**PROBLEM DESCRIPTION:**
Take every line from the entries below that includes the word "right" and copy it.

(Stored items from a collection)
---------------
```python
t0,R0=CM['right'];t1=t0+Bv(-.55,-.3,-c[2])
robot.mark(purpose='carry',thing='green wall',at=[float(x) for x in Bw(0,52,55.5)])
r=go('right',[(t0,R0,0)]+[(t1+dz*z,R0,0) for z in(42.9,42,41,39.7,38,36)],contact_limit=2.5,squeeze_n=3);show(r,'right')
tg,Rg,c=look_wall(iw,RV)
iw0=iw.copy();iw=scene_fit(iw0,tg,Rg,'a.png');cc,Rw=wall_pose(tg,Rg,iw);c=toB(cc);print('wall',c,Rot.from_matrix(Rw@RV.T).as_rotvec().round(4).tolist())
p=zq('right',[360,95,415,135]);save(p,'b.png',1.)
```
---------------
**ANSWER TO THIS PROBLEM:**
t0,R0=CM['right'];t1=t0+Bv(-.55,-.3,-c[2])
r=go('right',[(t0,R0,0)]+[(t1+dz*z,R0,0) for z in(42.9,42,41,39.7,38,36)],contact_limit=2.5,squeeze_n=3);show(r,'right')
p=zq('right',[360,95,415,135]);save(p,'b.png',1.)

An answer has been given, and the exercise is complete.